Jadi, dibentuknya undang-undang ini justru akan melindungi orisinalitas tiap-tiap agama serta memberikan ketenangan bagi warga negara dalam beribadah karena meminimalisir upaya-upaya pihak tertentu yang dengan sengaja melakukan upaya penggubahan terhadap nilai dasar yang melekat pada agama tersebut, bukan sebuah upaya pembatasan HAM dalam beragama seperti yang selama ini didengungkan oleh para pihak yang kontra terhadap undang-undang ini.
Melalui dasar pemikiran tersebut, saya sepakat dengan apa yang telah dilakukan MK yaitu menolak gugatan Judicial Review oleh para penggugat, karena dianggap undang-undang ini tetap relevan dan masih dibutuhkan dalam realita kemajemukan hidup kenegaraan yang berlandaskan Bhineka Tunggal Ika dan Ketuhanan Yang Maha Esa. Ini memberikan suatu cakrawala baru bagi dimensi keilmuan kita bahwa ternyata eksistensi HAM di Indonesia memerlukan suatu standar yang mungkin berbeda dengan keberadaan HAM di negara-negara barat lain agar kebebasan HAM ini tetap bisa diakomodir tanpa merugikan/mencemari hak manusia lainnya. Tujuannya agar warga negara tidak bisa semaunya membentuk agama baru, karena hal tersebut merupakan sesuatu yang masih tabu dalam budaya masyarakat kita.
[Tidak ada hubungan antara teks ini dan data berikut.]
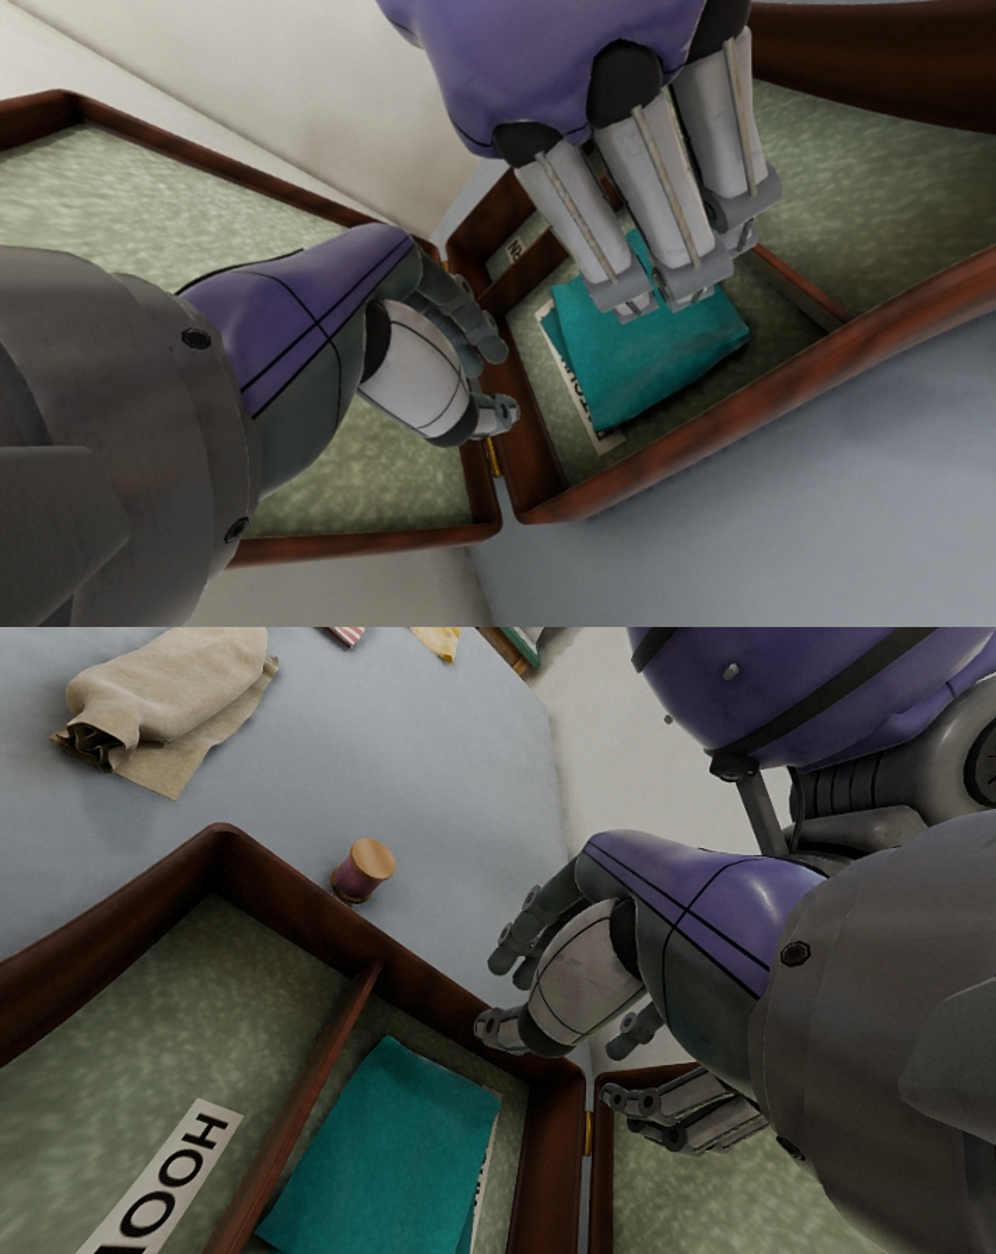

Artinya konsepsi HAM memang harus dikembalikan lagi pada tempat dimana ia berada, bukan tempat ia berasal. Mengenai umat agama lain yang tidak disebut dalam undang-undang ini, menurut saya ini bukanlah masalah mendapat perlindungan atau tidak, karena walaupun mereka ini termasuk kaum minoritas, kita tetap harus menghormati keberadaan mereka sebagai manusia yang telah diciptakan Allah dengan sebuah nyawa kehidupan sehingga sepatutnya kita bisa menjaga mereka selayaknya kita bisa berdampingan dengan kaum mayoritas yang lain. Sekali lagi, saya berpendapat bahwa tujuan diundangkannya undang-undang ini adalah demi menjaga kerukunan antar umat serta menjamin eksistensi tiap-tiap agama dengan berpegang teguh pada syari’atnya. Agar tidak terjadi penyelewengan yang kemudian berdampak pada dinamika yang tidak sehat dalam perilaku sosial masyarakat kita, dan ini bukanlah suatu pembatasan bahkan diskriminasi terhadap penegakkan HAM di Indonesia, justru undang-undang ini sebagai pengokoh fondasi supremasi HAM Indonesia.



[1] Ikhlas Beramal, Keputusan MK tolak uji materi UU No.1/PNPS 1965, Nomor 62 Tahun Xiii April 2010, hlm. 8.